Connaissez vous l’ancêtre du travailleur social ? Il est né en 1820 «Le visiteur du pauvre»(1), c’est son nom, est un ouvrage qui peut être considéré comme la première étude sociologique et économique basée sur des faits même si la morale reste très présente dans cet ouvrage que j’ai lu avec attention. Il est signé Joseph-Marie de Gérando. Cet opposant à l’esclavage était issu d’une famille de notables de Lyon. Il était baron. Proche des francs-maçons, il s’implique auprès des partisans de l’éducation mutuelle comme le philanthrope Alexandre de Laborde. De Gérando voit dans la lecture un facteur d’intégration sociale et de lutte contre l’indigence, et non une unique voie d’accès au savoir et à la culture. Il écrira de nombreux autres ouvrages.
Si vous aviez vécu en 1820, auriez vous été un visiteur de pauvres ?
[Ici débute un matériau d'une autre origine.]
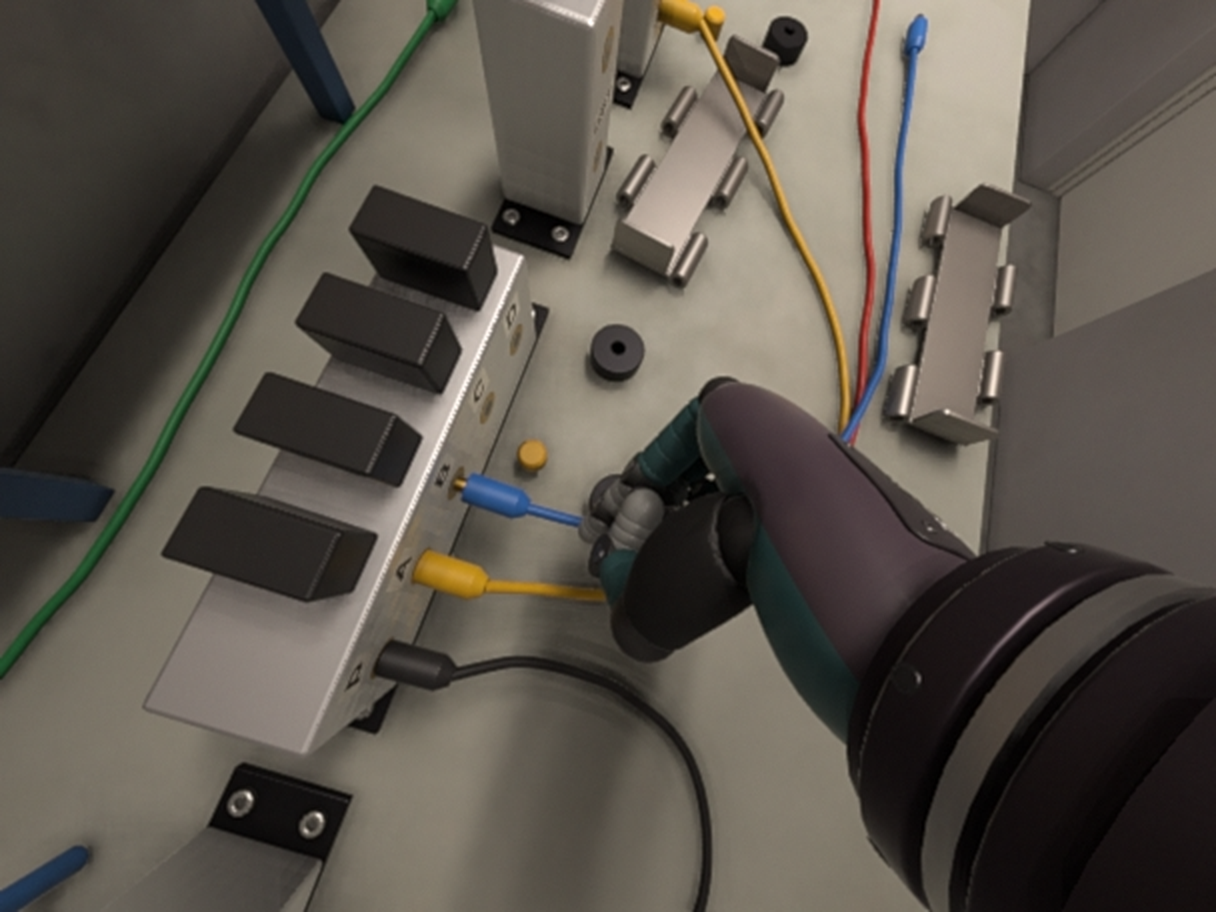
Comment agissait-on à l’époque et comment voyait on les « indigents » et les exclus ? C’était bien avant la création du travail social en tant que pratique qu’elle soit bénévole ou professionnelle. Mais ce travail « sur le social » nous éclaire particulièrement et nous rappelle que la question de «bons pauvres» et des «mauvais qui en profitent» a été posée depuis fort longtemps. Il n’est pas certain d’ailleurs que nos ancêtres aient été moins clairvoyants que nous.
A cette époque, il n’existait que le « grand art de la charité» pour porter assistance aux exclus et aux «miséreux». Il s’appuyait sur un système de secours public avec notamment un régime d’aides à domicile qui avait été institué par une ordonnance royale datant du 2 juillet 1816 et la création des « maisons d’humanité ».
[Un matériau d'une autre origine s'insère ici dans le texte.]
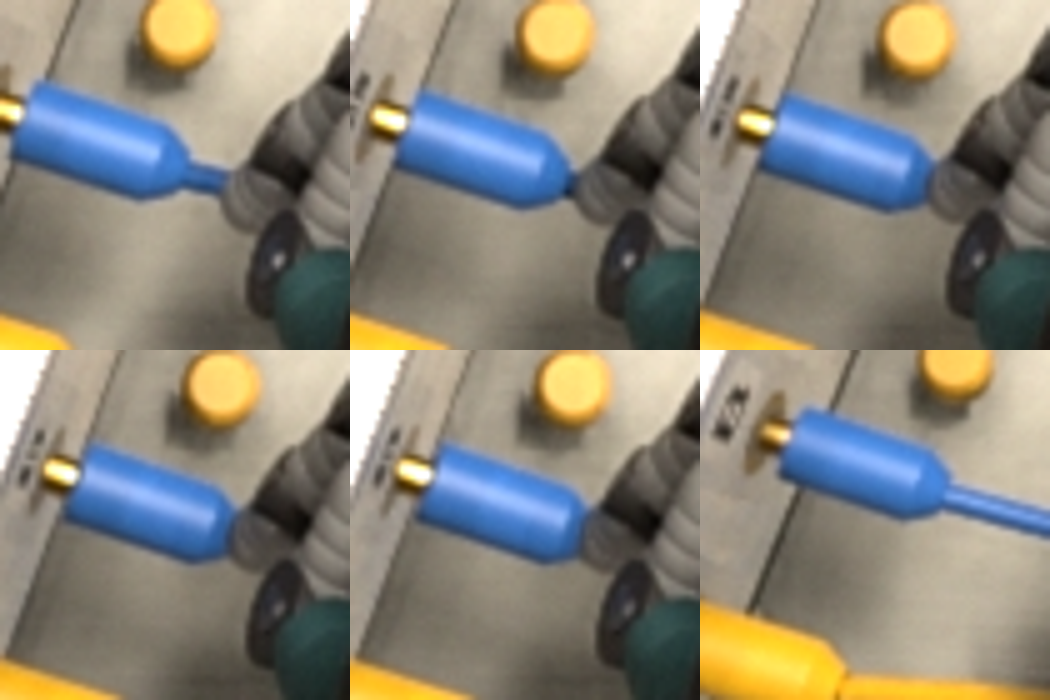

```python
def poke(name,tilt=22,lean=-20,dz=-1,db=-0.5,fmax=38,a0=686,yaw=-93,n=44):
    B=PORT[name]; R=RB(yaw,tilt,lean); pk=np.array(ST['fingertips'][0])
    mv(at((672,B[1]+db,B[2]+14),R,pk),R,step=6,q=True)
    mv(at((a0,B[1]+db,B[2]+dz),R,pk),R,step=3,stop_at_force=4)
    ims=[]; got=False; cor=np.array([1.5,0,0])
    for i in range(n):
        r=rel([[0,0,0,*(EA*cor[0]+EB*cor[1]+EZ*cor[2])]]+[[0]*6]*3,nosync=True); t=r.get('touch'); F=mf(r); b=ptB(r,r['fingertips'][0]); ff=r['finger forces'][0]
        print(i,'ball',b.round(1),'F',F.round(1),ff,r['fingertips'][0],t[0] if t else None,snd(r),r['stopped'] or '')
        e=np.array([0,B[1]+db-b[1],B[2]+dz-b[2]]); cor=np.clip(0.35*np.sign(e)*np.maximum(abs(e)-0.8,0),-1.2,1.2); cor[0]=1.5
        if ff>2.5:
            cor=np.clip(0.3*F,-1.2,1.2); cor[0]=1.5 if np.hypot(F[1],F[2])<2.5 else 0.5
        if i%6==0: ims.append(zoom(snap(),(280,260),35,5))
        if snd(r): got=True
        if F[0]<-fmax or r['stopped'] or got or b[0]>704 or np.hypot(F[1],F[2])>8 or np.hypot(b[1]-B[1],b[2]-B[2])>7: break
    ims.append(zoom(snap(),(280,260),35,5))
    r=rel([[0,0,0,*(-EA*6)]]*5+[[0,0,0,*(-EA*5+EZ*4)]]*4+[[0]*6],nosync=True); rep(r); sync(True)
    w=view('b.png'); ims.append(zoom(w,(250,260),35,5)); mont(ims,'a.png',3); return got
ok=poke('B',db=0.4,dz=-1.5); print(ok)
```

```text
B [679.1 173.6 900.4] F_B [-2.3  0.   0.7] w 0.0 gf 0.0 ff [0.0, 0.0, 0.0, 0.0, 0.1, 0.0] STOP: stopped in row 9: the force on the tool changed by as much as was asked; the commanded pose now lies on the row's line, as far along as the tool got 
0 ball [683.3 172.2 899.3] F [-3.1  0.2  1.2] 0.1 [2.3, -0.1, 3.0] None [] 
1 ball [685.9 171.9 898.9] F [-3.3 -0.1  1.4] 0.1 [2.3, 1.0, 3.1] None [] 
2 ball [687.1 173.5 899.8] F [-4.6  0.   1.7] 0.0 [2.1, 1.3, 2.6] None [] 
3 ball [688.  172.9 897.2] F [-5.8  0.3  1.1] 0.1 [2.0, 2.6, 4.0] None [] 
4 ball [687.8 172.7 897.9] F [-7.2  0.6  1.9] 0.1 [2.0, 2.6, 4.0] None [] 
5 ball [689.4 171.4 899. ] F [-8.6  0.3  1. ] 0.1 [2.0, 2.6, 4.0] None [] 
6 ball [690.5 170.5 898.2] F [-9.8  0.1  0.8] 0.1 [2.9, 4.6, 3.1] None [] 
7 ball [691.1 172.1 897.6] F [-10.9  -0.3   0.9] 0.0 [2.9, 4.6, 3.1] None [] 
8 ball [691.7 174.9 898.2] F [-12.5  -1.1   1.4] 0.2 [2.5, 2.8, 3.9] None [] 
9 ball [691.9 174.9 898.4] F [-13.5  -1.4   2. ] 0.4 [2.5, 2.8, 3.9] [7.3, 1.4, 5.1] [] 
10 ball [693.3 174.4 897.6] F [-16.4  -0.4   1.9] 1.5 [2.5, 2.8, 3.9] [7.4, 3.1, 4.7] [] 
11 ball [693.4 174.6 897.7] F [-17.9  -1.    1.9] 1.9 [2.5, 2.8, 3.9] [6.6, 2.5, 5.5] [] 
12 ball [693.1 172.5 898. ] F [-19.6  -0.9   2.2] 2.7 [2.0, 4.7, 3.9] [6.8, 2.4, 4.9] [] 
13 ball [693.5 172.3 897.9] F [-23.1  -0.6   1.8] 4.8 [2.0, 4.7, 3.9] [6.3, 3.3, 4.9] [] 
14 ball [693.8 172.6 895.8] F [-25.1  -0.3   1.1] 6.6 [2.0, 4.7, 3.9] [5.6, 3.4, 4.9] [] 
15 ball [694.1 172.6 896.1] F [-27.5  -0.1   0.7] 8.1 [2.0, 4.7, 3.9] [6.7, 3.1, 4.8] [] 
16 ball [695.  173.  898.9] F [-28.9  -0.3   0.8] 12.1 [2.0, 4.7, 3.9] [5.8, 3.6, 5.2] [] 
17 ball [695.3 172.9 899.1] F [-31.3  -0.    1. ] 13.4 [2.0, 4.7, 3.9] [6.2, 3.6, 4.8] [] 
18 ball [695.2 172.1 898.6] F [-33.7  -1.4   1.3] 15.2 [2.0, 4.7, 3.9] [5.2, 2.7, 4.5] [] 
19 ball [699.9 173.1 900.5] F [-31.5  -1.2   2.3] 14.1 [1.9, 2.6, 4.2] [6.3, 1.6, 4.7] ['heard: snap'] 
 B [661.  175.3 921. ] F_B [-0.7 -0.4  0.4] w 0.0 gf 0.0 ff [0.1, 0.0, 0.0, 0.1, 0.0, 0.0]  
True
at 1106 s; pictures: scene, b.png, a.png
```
Cette façon d’agir ett d’aider les « déshérités » a eu aussitôt ses détracteurs «Une sorte de scepticisme systématique semble s’élever, depuis quelques années, sur les premiers principes qui jusqu’alors avaient présidé à la création et à la direction des « établissements d’humanité ». L’école formée par les écrits de Malthus a particulièrement élevé des doutes sur l’utilité de ce genre d’établissement «On se demande si la charité, telle qu’elle s’exerçait jusqu’à ce jour, ne va pas contre son propre but ; si, en s’étudiant à soulager le malheur, elle n’accroît pas indéfiniment le nombre de ceux qui le subissent.» écrivait-on à l’époque. Aider les pauvres était ainsi considéré par certains comme favorisant l’oisiveté et donc la pauvreté. Bien sûr cette assertion était porté par une certaine noblesse et bourgeoisie qui construisaient ainsi un argumentaire ayant pour principal intérêt de défendre des privilèges.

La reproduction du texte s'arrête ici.